Forchheimer Oberarzt informiert zum Thema „Schilddrüsenerkrankungen“
Der Fachbereich Allgemeinchirurgie des Klinikums Forchheim-Fränkische Schweiz ist Mitglied der Deutsche Schilddrüsenzentrum GmbH, einer Informationsplattform rund um die Schilddrüse und deren Behandlungsmöglichkeiten – inklusive garantierter Qualitätskontrolle. Hier haben sich Kliniken angeschlossen, die sich schwerpunktmäßig mit der Schilddrüsenchirurgie beschäftigen, wie das Krankenhaus in Forchheim. Dieter Regnet, Oberarzt der Allgemeinchirurgie am Standort Forchheim, im Gespräch mit Radio Bamberg:
Anatomie und Funktion der Schilddrüse, Symptome einer Erkrankung
Die Symptome bei einer Schilddrüsenerkrankung sind vielseitig: Hitzegefühl, Abgeschlagenheit, Gewichtsabnahme oder -zunahme, aufgedunsenes Gesicht, Nervosität oder Schlaflosigkeit können Anzeichen für eine Über- oder Unterfunktion der Schilddrüse sein. Wenn ein Knoten auf das umgebende Gewebe, Luftröhre oder Speiseröhre drückt, kann ein Gefühl entstehen wie ein ‚Kloß im Hals‘ – eine Schluckbehinderung. Oder der Betroffene leidet an Atemnot, weil die Luftröhre eingeengt wird, zunächst bei Belastung und im Verlauf vielleicht in Ruhe in Rückenlage bei zusätzlich einwirkender Schwerkraft. Das schmetterlingsförmige Organ mit einer Größe von rund 25 ml beim Mann und 18 ml bei der Frau regelt die Produktion und Freisetzung der beiden Schilddrüsenhormone T3 (Trijodthyronin) und T4 (Tetrajodthyronin oder Thyroxin). Das Thyreoidea-stimulierende Hormon (TSH) wird von der Hirnanhangsdrüse gebildet und reguliert die Bildung dieser beiden Schilddrüsenhormone. Dieter Regnet, Oberarzt am Klinikum Forchheim-Fränkische Schweiz, beschreibt die Schilddrüse als Motor für den Stoffwechsel: Die Schilddrüsenhormone regulieren die Herzfrequenz und haben Einfluss auf zahlreiche Körperfunktionen: Sexualität, Energieverbrauch, die Körperwärmeregulierung, Magen und Darm, Nerven, Muskeln, Herz, Kreislauf und die Gemütslage. Besonders in der frühkindlichen Entwicklung kann eine Fehlfunktion der Schilddrüse zu körperlichen und geistigen Wachstumsverzögerungen führen.
Schilddrüsenknoten
Da Deutschland ein Jodmangelgebiet ist, hat fast jeder Über-60-jährige Schilddrüsenknoten, die ggf. kontrollbedürftig sind. Die Schilddrüse gleicht den Mangel an Jod mit Wachstum aus und dieser ständige Wachstumsreiz führt zu vermehrter Knotenbildung in der Schilddrüse.

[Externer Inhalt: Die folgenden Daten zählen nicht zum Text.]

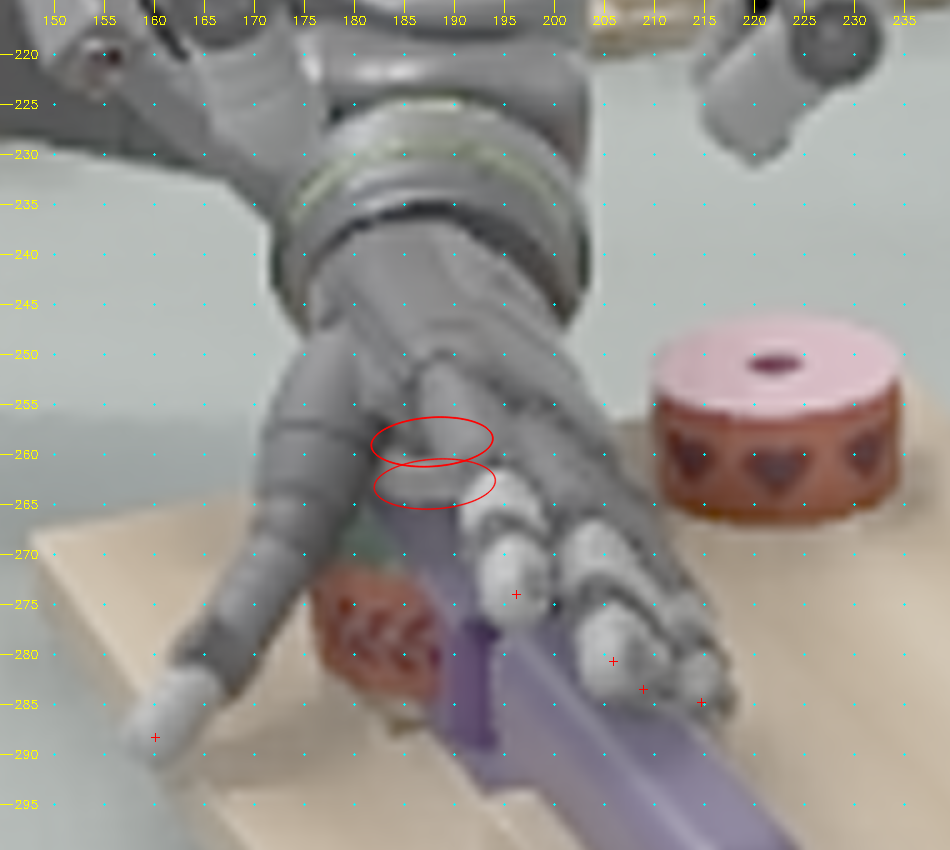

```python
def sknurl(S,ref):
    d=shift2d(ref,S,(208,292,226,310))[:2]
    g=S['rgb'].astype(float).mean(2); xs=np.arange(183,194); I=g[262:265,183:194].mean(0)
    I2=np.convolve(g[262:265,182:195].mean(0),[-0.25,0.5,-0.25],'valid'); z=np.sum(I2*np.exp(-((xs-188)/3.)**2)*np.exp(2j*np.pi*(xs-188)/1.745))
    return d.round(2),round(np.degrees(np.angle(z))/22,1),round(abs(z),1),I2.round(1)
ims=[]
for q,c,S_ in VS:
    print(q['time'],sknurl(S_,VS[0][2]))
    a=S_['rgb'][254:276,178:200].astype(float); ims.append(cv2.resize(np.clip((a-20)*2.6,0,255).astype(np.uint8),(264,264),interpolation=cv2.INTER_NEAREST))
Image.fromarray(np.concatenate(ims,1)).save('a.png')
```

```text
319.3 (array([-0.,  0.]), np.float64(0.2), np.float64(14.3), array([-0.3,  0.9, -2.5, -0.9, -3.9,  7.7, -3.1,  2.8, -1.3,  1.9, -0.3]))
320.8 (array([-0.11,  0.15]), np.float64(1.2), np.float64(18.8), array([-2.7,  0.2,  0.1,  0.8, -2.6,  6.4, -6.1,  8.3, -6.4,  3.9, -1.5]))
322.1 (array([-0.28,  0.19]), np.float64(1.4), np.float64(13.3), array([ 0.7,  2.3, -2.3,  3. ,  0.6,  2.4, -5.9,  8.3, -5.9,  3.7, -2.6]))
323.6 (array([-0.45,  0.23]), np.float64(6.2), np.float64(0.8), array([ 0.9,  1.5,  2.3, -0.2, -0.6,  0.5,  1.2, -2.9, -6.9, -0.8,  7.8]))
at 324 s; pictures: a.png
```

Ein Drittel der Deutschen ist im Laufe des Lebens von einer Schilddrüsenerkrankung betroffen. Eine Struma oder im Volksmund ‚Kropf‘ bedeutet erst mal nichts anderes als eine Schilddrüsenvergrößerung, die man – je nach Größe – selbst ertasten kann. Es gibt sogenannte ‚warme‘ und ‚kühle‘ Knoten und es gibt indifferente Knoten. Alle haben bestimmte Eigenheiten und ein individuelles Risiko, dass ein Tumor entstehen könnte.
Welcher Arzt ist wofür zuständig?
Um herauszufinden, in welcher Form die Schilddrüse betroffen ist, führt der Hausarzt oder der hausärztliche Internist eine strahlenfreie Schilddrüsenultraschalluntersuchung durch.
Wenn Teile der Schilddrüse auf dem Ultraschallbild eher dunkel aussehen, muss untersucht werden, ob sie Verkalkungen haben, vermehrt durchblutet sind. Auch wenn sichtbare Knoten auffällig aussehen, wird weiter untersucht. Die Blutwertuntersuchung der Schilddrüsenhormone T3, T4 und TSH sagt dann etwas über die Funktion aus, ob evtl. eine Schilddrüsenüber- oder Unterfunktion vorliegt.
Bei Auffälligkeiten der Form oder der Funktion erfolgt eine Überweisung an den Nuklearmediziner, der mittels einer Szintigraphie die Aktivitäten in der Schilddrüse visualisiert. „Viel Aktivität kennzeichnet einen ‚warmen‘ Knoten, wenig oder keine Aktivität einen ‚kalten‘ Knoten. Ein kalter Knoten kann aber auch durch Zysten, also flüssigkeitsgefüllte Gewebsanteile hervorgerufen werden. Wenn der Szintigraphiebefund mit dem Ultraschallbefund und der Laboruntersuchung korreliert – wenn also die Stelle des szintigrafisch kalten Knotens mit dem auffälligen Knoten im Ultraschall zusammenfällt, dann können wir von einem kalten Knoten sprechen, der zu wenig produziert und diese Knoten haben ein gewisses Potential, dass sie bösartig werden können“, erläutert Dieter Regnet.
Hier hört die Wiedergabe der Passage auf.